Отмечать изменения своего союза они поехали к тем, с кем их так плотно связала жизнь. В бюро «Скорой юридической помощи», куда подъехал уже Кольцов с букетом белых роз. Там отменили прием. Освободили и сдвинули рабочие столы. Поставили бутылку шампанского – одну на всех (все за рулем, у всех работа) – и какую-то выпечку из грузинской палатки рядом. Берте целовали ее палец с самым дешевым обручальным кольцом, Толе крепко жали руку, хлопали по плечу, говорили, какой он везунчик.

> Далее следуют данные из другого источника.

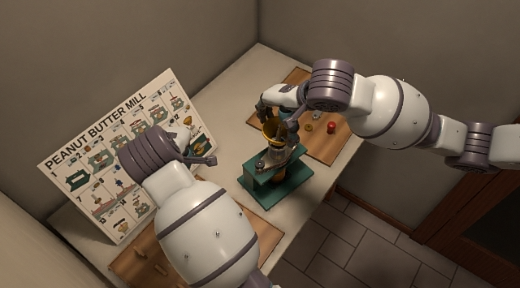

Отсюда они поехали на прогулку Берты. Ее маршрут и время теперь постоянно менялись. Так следователи сбивали с толку возможных охотников на нее и в перспективе рассчитывали расстояние, которое тем понадобится для того, чтобы оказаться у Берты на пути. После прогулки Толя встретил ее в холле подъезда с большим шоколадным тортом и второй на своей свадьбе бутылкой шампанского. Дома он достал маленькую сафьяновую коробочку с сердечком – медальоном из белого золота на такой же цепочке. В медальоне была ее фотография. Берта бросилась к туалетному столику, надела украшение, оно идеально прильнуло к ее нежной шее, полуоткрытой груди. Это был первый его подарок. Анатолий щедрый и великодушный человек, просто у него не было времени и повода от нее оторваться, выбрать подарок. Он готовился: нашел ее самую лучшую фотографию, под ней гравировка: «Ты моя».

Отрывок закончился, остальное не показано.